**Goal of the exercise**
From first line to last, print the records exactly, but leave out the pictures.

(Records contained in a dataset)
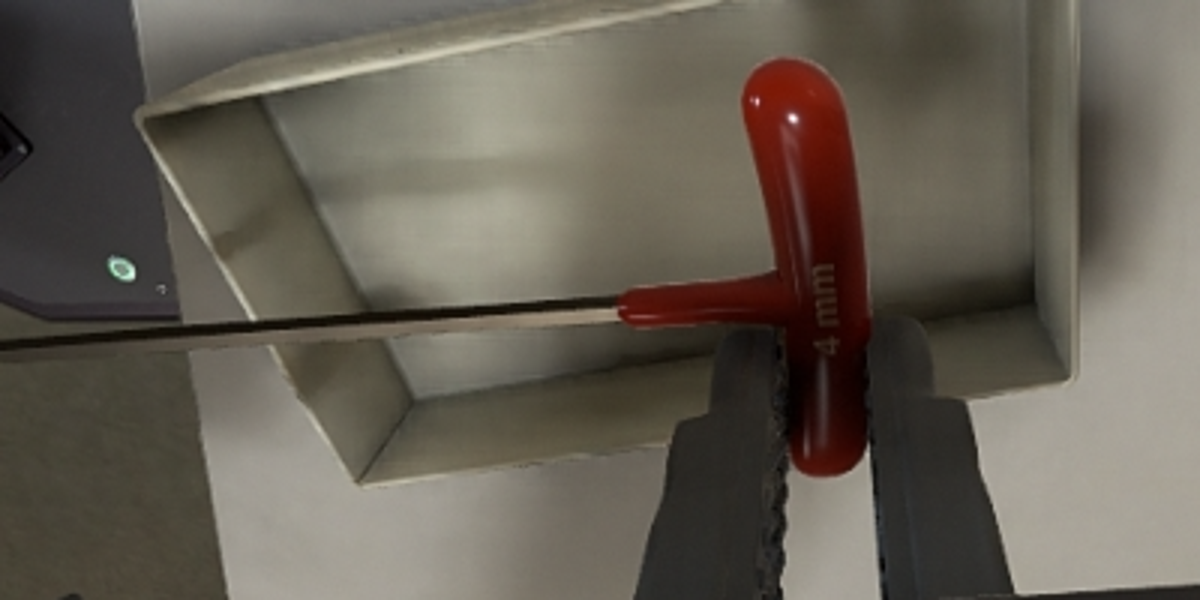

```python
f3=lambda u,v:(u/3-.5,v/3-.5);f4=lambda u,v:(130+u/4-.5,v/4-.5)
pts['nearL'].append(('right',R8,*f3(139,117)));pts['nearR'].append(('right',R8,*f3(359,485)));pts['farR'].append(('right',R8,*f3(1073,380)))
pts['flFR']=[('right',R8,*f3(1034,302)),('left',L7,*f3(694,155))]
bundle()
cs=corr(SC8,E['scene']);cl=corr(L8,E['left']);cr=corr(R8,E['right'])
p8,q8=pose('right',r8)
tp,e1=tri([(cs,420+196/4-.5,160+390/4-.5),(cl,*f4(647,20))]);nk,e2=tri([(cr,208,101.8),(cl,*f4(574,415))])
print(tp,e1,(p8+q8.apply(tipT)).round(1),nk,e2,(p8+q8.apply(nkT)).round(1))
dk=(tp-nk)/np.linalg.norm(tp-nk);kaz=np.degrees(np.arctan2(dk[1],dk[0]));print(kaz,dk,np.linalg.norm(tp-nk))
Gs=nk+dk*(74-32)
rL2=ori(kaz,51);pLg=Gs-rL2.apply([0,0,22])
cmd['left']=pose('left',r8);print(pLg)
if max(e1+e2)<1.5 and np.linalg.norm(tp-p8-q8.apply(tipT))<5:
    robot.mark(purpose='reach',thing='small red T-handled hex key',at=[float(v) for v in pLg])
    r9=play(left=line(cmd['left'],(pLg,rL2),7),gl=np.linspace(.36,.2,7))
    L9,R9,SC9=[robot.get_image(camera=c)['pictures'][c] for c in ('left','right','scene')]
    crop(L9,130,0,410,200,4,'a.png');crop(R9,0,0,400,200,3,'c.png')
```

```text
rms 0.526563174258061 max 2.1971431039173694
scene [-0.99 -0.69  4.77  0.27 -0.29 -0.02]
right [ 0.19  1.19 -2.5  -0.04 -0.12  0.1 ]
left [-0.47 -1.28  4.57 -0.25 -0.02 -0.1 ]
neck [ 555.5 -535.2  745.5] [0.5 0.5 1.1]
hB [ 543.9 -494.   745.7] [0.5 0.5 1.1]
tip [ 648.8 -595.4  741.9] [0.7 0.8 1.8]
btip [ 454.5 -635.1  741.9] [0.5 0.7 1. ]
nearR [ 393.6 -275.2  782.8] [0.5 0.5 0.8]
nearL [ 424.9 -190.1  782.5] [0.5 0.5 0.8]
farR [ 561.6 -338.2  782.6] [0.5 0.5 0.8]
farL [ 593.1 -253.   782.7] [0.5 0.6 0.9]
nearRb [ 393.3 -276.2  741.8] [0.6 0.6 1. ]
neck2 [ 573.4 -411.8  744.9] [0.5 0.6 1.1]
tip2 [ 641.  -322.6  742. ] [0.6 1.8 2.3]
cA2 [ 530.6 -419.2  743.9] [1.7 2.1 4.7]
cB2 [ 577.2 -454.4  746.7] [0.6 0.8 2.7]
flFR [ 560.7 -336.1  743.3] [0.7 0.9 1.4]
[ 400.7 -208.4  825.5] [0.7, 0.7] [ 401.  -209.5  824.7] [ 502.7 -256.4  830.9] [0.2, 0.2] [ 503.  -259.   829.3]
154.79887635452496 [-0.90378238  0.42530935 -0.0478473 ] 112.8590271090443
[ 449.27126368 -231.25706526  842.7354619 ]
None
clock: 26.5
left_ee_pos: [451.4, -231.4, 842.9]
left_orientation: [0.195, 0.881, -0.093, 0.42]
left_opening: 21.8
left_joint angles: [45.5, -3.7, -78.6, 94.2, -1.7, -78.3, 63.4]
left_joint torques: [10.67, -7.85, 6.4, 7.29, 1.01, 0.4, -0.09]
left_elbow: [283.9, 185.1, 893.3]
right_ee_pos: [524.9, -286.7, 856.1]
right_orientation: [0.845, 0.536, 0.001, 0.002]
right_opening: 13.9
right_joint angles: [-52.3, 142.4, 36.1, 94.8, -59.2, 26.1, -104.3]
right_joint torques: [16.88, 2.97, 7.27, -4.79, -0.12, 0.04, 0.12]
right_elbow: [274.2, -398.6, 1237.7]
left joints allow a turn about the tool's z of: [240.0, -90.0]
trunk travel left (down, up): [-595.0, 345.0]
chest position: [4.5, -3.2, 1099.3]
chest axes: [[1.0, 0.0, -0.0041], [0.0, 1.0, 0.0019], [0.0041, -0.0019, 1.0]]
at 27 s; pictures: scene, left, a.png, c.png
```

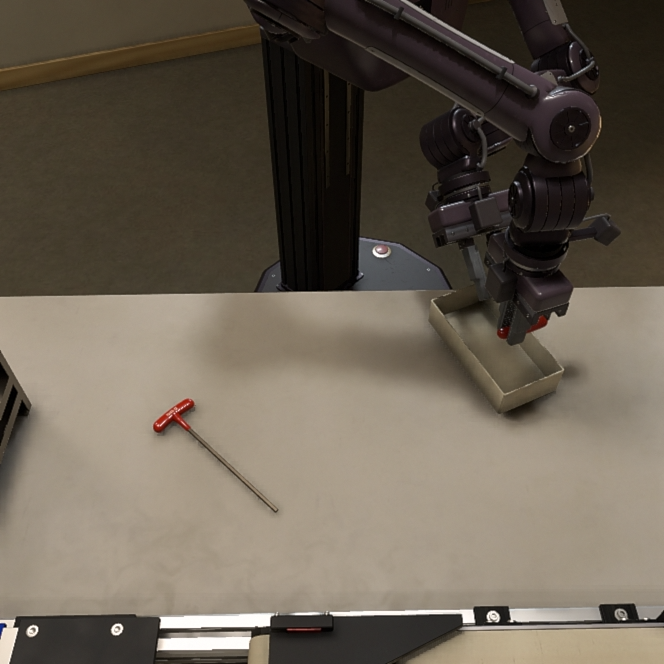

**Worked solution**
```python
f3=lambda u,v:(u/3-.5,v/3-.5);f4=lambda u,v:(130+u/4-.5,v/4-.5)
pts['nearL'].append(('right',R8,*f3(139,117)));pts['nearR'].append(('right',R8,*f3(359,485)));pts['farR'].append(('right',R8,*f3(1073,380)))
pts['flFR']=[('right',R8,*f3(1034,302)),('left',L7,*f3(694,155))]
bundle()
cs=corr(SC8,E['scene']);cl=corr(L8,E['left']);cr=corr(R8,E['right'])
p8,q8=pose('right',r8)
tp,e1=tri([(cs,420+196/4-.5,160+390/4-.5),(cl,*f4(647,20))]);nk,e2=tri([(cr,208,101.8),(cl,*f4(574,415))])
print(tp,e1,(p8+q8.apply(tipT)).round(1),nk,e2,(p8+q8.apply(nkT)).round(1))
dk=(tp-nk)/np.linalg.norm(tp-nk);kaz=np.degrees(np.arctan2(dk[1],dk[0]));print(kaz,dk,np.linalg.norm(tp-nk))
Gs=nk+dk*(74-32)
rL2=ori(kaz,51);pLg=Gs-rL2.apply([0,0,22])
cmd['left']=pose('left',r8);print(pLg)
if max(e1+e2)<1.5 and np.linalg.norm(tp-p8-q8.apply(tipT))<5:
    robot.mark(purpose='reach',thing='small red T-handled hex key',at=[float(v) for v in pLg])
    r9=play(left=line(cmd['left'],(pLg,rL2),7),gl=np.linspace(.36,.2,7))
    L9,R9,SC9=[robot.get_image(camera=c)['pictures'][c] for c in ('left','right','scene')]
    crop(L9,130,0,410,200,4,'a.png');crop(R9,0,0,400,200,3,'c.png')
```

```text
rms 0.526563174258061 max 2.1971431039173694
scene [-0.99 -0.69  4.77  0.27 -0.29 -0.02]
right [ 0.19  1.19 -2.5  -0.04 -0.12  0.1 ]
left [-0.47 -1.28  4.57 -0.25 -0.02 -0.1 ]
neck [ 555.5 -535.2  745.5] [0.5 0.5 1.1]
hB [ 543.9 -494.   745.7] [0.5 0.5 1.1]
tip [ 648.8 -595.4  741.9] [0.7 0.8 1.8]
btip [ 454.5 -635.1  741.9] [0.5 0.7 1. ]
nearR [ 393.6 -275.2  782.8] [0.5 0.5 0.8]
nearL [ 424.9 -190.1  782.5] [0.5 0.5 0.8]
farR [ 561.6 -338.2  782.6] [0.5 0.5 0.8]
farL [ 593.1 -253.   782.7] [0.5 0.6 0.9]
nearRb [ 393.3 -276.2  741.8] [0.6 0.6 1. ]
neck2 [ 573.4 -411.8  744.9] [0.5 0.6 1.1]
tip2 [ 641.  -322.6  742. ] [0.6 1.8 2.3]
cA2 [ 530.6 -419.2  743.9] [1.7 2.1 4.7]
cB2 [ 577.2 -454.4  746.7] [0.6 0.8 2.7]
flFR [ 560.7 -336.1  743.3] [0.7 0.9 1.4]
[ 400.7 -208.4  825.5] [0.7, 0.7] [ 401.  -209.5  824.7] [ 502.7 -256.4  830.9] [0.2, 0.2] [ 503.  -259.   829.3]
154.79887635452496 [-0.90378238  0.42530935 -0.0478473 ] 112.8590271090443
[ 449.27126368 -231.25706526  842.7354619 ]
None
clock: 26.5
left_ee_pos: [451.4, -231.4, 842.9]
left_orientation: [0.195, 0.881, -0.093, 0.42]
left_opening: 21.8
left_joint angles: [45.5, -3.7, -78.6, 94.2, -1.7, -78.3, 63.4]
left_joint torques: [10.67, -7.85, 6.4, 7.29, 1.01, 0.4, -0.09]
left_elbow: [283.9, 185.1, 893.3]
right_ee_pos: [524.9, -286.7, 856.1]
right_orientation: [0.845, 0.536, 0.001, 0.002]
right_opening: 13.9
right_joint angles: [-52.3, 142.4, 36.1, 94.8, -59.2, 26.1, -104.3]
right_joint torques: [16.88, 2.97, 7.27, -4.79, -0.12, 0.04, 0.12]
right_elbow: [274.2, -398.6, 1237.7]
left joints allow a turn about the tool's z of: [240.0, -90.0]
trunk travel left (down, up): [-595.0, 345.0]
chest position: [4.5, -3.2, 1099.3]
chest axes: [[1.0, 0.0, -0.0041], [0.0, 1.0, 0.0019], [0.0041, -0.0019, 1.0]]
at 27 s; pictures: scene, left, a.png, c.png
```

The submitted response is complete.